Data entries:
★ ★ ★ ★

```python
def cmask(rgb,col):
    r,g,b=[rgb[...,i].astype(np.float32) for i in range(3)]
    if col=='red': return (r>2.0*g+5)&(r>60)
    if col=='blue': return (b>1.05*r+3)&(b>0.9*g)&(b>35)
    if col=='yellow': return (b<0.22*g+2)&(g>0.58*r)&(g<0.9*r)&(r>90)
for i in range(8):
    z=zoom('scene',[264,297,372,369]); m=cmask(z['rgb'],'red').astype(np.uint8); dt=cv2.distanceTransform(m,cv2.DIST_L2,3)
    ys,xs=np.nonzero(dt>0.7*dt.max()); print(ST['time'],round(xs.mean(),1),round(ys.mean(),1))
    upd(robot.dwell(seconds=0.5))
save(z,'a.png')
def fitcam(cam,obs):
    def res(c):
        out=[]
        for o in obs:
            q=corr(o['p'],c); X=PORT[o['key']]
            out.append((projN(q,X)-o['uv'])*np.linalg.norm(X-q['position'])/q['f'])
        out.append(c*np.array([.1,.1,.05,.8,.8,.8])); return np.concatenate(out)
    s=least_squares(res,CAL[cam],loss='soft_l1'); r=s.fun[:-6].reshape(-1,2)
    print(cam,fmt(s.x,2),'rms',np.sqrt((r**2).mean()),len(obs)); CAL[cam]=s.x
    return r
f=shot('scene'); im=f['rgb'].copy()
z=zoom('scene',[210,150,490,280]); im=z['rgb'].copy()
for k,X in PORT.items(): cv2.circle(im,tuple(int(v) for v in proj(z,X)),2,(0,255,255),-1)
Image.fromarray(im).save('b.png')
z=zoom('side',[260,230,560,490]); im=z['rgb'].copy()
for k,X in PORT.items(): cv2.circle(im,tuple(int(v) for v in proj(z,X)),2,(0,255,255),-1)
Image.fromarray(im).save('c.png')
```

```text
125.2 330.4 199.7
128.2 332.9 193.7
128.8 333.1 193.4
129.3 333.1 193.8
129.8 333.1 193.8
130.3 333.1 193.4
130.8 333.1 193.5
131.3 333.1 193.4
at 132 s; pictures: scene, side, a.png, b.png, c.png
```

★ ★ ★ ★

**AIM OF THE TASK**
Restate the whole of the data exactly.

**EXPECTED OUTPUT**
```python
def cmask(rgb,col):
    r,g,b=[rgb[...,i].astype(np.float32) for i in range(3)]
    if col=='red': return (r>2.0*g+5)&(r>60)
    if col=='blue': return (b>1.05*r+3)&(b>0.9*g)&(b>35)
    if col=='yellow': return (b<0.22*g+2)&(g>0.58*r)&(g<0.9*r)&(r>90)
for i in range(8):
    z=zoom('scene',[264,297,372,369]); m=cmask(z['rgb'],'red').astype(np.uint8); dt=cv2.distanceTransform(m,cv2.DIST_L2,3)
    ys,xs=np.nonzero(dt>0.7*dt.max()); print(ST['time'],round(xs.mean(),1),round(ys.mean(),1))
    upd(robot.dwell(seconds=0.5))
save(z,'a.png')
def fitcam(cam,obs):
    def res(c):
        out=[]
        for o in obs:
            q=corr(o['p'],c); X=PORT[o['key']]
            out.append((projN(q,X)-o['uv'])*np.linalg.norm(X-q['position'])/q['f'])
        out.append(c*np.array([.1,.1,.05,.8,.8,.8])); return np.concatenate(out)
    s=least_squares(res,CAL[cam],loss='soft_l1'); r=s.fun[:-6].reshape(-1,2)
    print(cam,fmt(s.x,2),'rms',np.sqrt((r**2).mean()),len(obs)); CAL[cam]=s.x
    return r
f=shot('scene'); im=f['rgb'].copy()
z=zoom('scene',[210,150,490,280]); im=z['rgb'].copy()
for k,X in PORT.items(): cv2.circle(im,tuple(int(v) for v in proj(z,X)),2,(0,255,255),-1)
Image.fromarray(im).save('b.png')
z=zoom('side',[260,230,560,490]); im=z['rgb'].copy()
for k,X in PORT.items(): cv2.circle(im,tuple(int(v) for v in proj(z,X)),2,(0,255,255),-1)
Image.fromarray(im).save('c.png')
```

```text
125.2 330.4 199.7
128.2 332.9 193.7
128.8 333.1 193.4
129.3 333.1 193.8
129.8 333.1 193.8
130.3 333.1 193.4
130.8 333.1 193.5
131.3 333.1 193.4
at 132 s; pictures: scene, side, a.png, b.png, c.png
```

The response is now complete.